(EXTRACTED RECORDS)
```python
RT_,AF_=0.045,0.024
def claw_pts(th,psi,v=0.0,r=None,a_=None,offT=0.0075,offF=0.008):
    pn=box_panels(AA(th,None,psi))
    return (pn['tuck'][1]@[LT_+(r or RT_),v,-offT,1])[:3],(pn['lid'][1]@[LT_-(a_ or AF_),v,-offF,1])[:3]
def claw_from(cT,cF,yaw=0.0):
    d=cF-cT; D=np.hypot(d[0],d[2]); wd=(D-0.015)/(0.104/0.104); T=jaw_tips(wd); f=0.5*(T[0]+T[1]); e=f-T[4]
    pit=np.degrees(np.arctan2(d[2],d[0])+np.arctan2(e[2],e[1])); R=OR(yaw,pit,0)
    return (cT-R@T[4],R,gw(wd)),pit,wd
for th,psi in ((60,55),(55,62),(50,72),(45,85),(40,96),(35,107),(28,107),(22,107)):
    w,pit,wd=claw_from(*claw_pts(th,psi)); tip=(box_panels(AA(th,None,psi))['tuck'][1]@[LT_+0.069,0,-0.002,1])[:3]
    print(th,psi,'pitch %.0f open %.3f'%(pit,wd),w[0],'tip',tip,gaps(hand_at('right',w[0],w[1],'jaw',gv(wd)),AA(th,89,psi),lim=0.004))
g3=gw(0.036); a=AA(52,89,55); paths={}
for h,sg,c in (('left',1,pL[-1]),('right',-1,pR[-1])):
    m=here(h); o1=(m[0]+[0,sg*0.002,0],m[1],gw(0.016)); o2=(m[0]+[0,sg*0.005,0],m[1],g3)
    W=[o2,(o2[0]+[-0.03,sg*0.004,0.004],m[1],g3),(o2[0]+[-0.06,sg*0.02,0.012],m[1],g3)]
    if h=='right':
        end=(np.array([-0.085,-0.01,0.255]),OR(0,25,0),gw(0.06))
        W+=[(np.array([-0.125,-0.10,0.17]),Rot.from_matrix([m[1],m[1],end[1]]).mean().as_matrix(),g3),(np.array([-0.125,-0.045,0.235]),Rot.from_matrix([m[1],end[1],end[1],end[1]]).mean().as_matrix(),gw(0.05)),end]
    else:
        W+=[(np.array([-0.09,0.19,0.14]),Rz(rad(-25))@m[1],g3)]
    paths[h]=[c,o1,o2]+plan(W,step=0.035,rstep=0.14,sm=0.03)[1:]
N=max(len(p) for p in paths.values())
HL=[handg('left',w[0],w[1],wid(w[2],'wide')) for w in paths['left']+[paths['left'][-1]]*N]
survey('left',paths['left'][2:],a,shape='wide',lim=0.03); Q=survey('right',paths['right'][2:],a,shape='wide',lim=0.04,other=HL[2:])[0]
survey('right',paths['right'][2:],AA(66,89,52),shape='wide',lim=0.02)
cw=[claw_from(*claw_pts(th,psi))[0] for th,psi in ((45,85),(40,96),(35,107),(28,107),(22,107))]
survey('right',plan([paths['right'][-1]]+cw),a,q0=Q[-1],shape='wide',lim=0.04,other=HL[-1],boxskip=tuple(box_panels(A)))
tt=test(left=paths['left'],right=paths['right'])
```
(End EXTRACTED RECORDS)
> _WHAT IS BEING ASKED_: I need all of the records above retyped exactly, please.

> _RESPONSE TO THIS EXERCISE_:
```python
RT_,AF_=0.045,0.024
def claw_pts(th,psi,v=0.0,r=None,a_=None,offT=0.0075,offF=0.008):
    pn=box_panels(AA(th,None,psi))
    return (pn['tuck'][1]@[LT_+(r or RT_),v,-offT,1])[:3],(pn['lid'][1]@[LT_-(a_ or AF_),v,-offF,1])[:3]
def claw_from(cT,cF,yaw=0.0):
    d=cF-cT; D=np.hypot(d[0],d[2]); wd=(D-0.015)/(0.104/0.104); T=jaw_tips(wd); f=0.5*(T[0]+T[1]); e=f-T[4]
    pit=np.degrees(np.arctan2(d[2],d[0])+np.arctan2(e[2],e[1])); R=OR(yaw,pit,0)
    return (cT-R@T[4],R,gw(wd)),pit,wd
for th,psi in ((60,55),(55,62),(50,72),(45,85),(40,96),(35,107),(28,107),(22,107)):
    w,pit,wd=claw_from(*claw_pts(th,psi)); tip=(box_panels(AA(th,None,psi))['tuck'][1]@[LT_+0.069,0,-0.002,1])[:3]
    print(th,psi,'pitch %.0f open %.3f'%(pit,wd),w[0],'tip',tip,gaps(hand_at('right',w[0],w[1],'jaw',gv(wd)),AA(th,89,psi),lim=0.004))
g3=gw(0.036); a=AA(52,89,55); paths={}
for h,sg,c in (('left',1,pL[-1]),('right',-1,pR[-1])):
    m=here(h); o1=(m[0]+[0,sg*0.002,0],m[1],gw(0.016)); o2=(m[0]+[0,sg*0.005,0],m[1],g3)
    W=[o2,(o2[0]+[-0.03,sg*0.004,0.004],m[1],g3),(o2[0]+[-0.06,sg*0.02,0.012],m[1],g3)]
    if h=='right':
        end=(np.array([-0.085,-0.01,0.255]),OR(0,25,0),gw(0.06))
        W+=[(np.array([-0.125,-0.10,0.17]),Rot.from_matrix([m[1],m[1],end[1]]).mean().as_matrix(),g3),(np.array([-0.125,-0.045,0.235]),Rot.from_matrix([m[1],end[1],end[1],end[1]]).mean().as_matrix(),gw(0.05)),end]
    else:
        W+=[(np.array([-0.09,0.19,0.14]),Rz(rad(-25))@m[1],g3)]
    paths[h]=[c,o1,o2]+plan(W,step=0.035,rstep=0.14,sm=0.03)[1:]
N=max(len(p) for p in paths.values())
HL=[handg('left',w[0],w[1],wid(w[2],'wide')) for w in paths['left']+[paths['left'][-1]]*N]
survey('left',paths['left'][2:],a,shape='wide',lim=0.03); Q=survey('right',paths['right'][2:],a,shape='wide',lim=0.04,other=HL[2:])[0]
survey('right',paths['right'][2:],AA(66,89,52),shape='wide',lim=0.02)
cw=[claw_from(*claw_pts(th,psi))[0] for th,psi in ((45,85),(40,96),(35,107),(28,107),(22,107))]
survey('right',plan([paths['right'][-1]]+cw),a,q0=Q[-1],shape='wide',lim=0.04,other=HL[-1],boxskip=tuple(box_panels(A)))
tt=test(left=paths['left'],right=paths['right'])
```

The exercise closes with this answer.